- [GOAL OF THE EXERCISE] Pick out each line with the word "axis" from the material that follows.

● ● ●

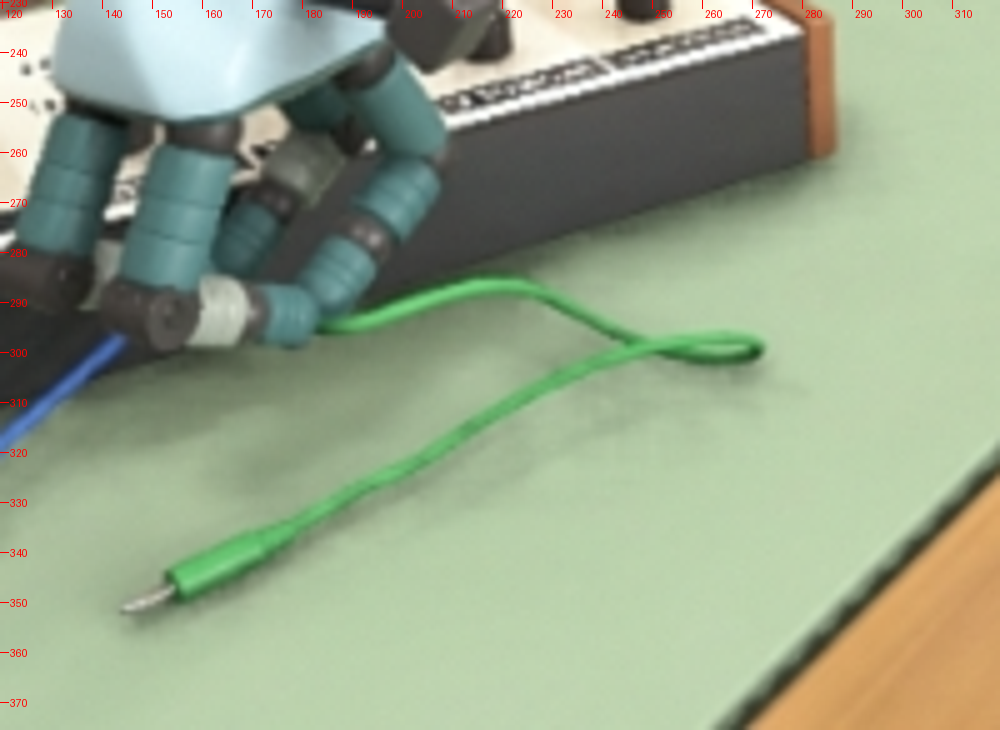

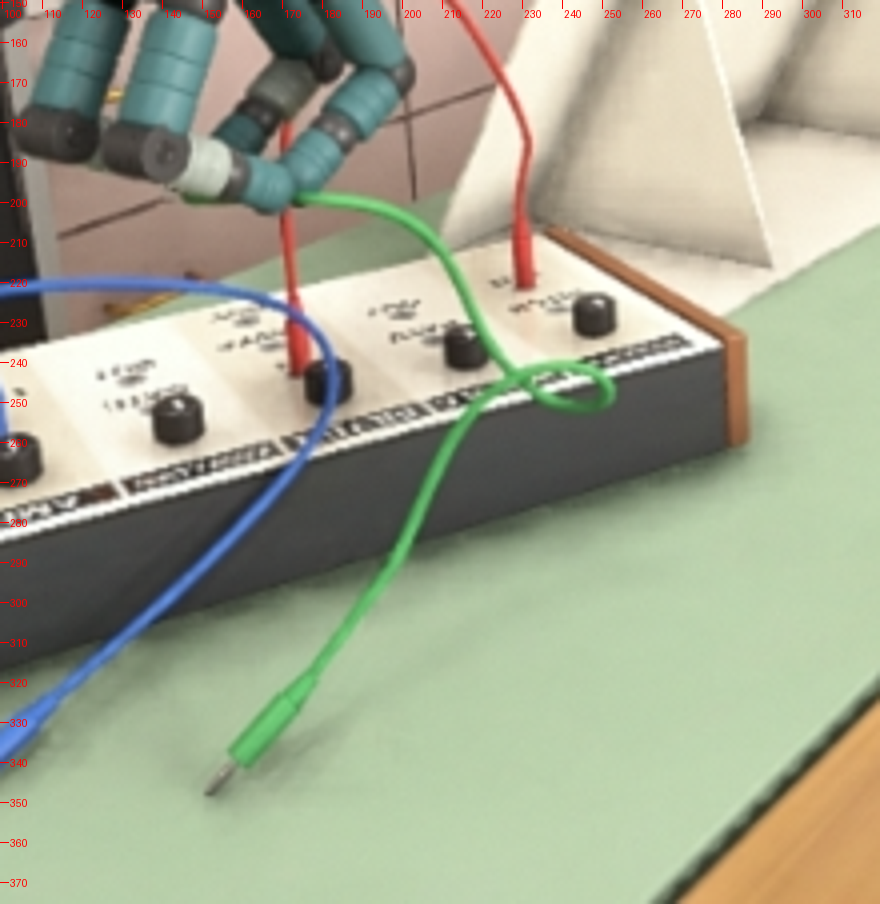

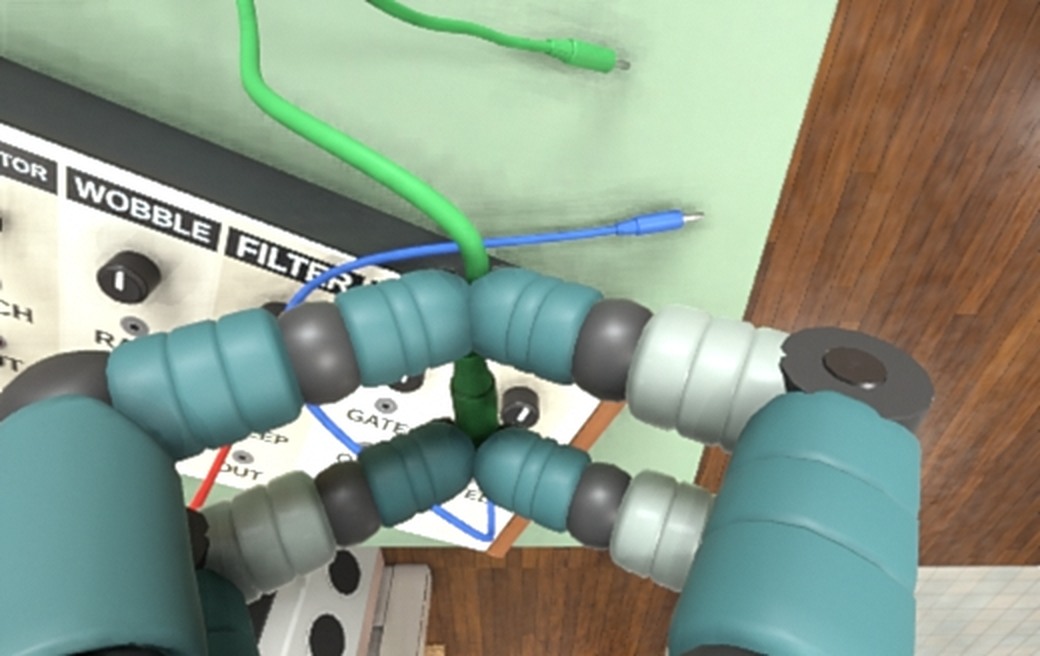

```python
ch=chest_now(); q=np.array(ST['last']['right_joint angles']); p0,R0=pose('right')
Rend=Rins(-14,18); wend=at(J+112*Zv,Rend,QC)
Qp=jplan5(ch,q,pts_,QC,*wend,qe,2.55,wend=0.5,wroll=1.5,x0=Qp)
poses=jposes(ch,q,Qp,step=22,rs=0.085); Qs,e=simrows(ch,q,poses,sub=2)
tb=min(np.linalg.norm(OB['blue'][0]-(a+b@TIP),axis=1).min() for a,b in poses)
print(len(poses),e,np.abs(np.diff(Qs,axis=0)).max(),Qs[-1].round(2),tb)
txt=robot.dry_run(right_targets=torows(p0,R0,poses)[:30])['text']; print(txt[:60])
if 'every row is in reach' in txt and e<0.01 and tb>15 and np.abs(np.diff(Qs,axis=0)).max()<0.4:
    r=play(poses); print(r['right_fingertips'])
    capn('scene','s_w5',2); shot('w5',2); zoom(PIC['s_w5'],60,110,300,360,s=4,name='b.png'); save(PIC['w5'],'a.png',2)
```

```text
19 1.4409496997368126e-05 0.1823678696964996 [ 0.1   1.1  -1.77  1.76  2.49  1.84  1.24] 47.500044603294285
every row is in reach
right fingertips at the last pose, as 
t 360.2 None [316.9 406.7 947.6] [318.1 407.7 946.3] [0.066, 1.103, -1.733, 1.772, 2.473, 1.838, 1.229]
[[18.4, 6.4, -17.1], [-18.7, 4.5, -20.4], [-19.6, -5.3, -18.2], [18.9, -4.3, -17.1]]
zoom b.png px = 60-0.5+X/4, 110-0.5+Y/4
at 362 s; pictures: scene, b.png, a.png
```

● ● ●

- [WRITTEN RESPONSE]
tb=min(np.linalg.norm(OB['blue'][0]-(a+b@TIP),axis=1).min() for a,b in poses)
print(len(poses),e,np.abs(np.diff(Qs,axis=0)).max(),Qs[-1].round(2),tb)
if 'every row is in reach' in txt and e<0.01 and tb>15 and np.abs(np.diff(Qs,axis=0)).max()<0.4:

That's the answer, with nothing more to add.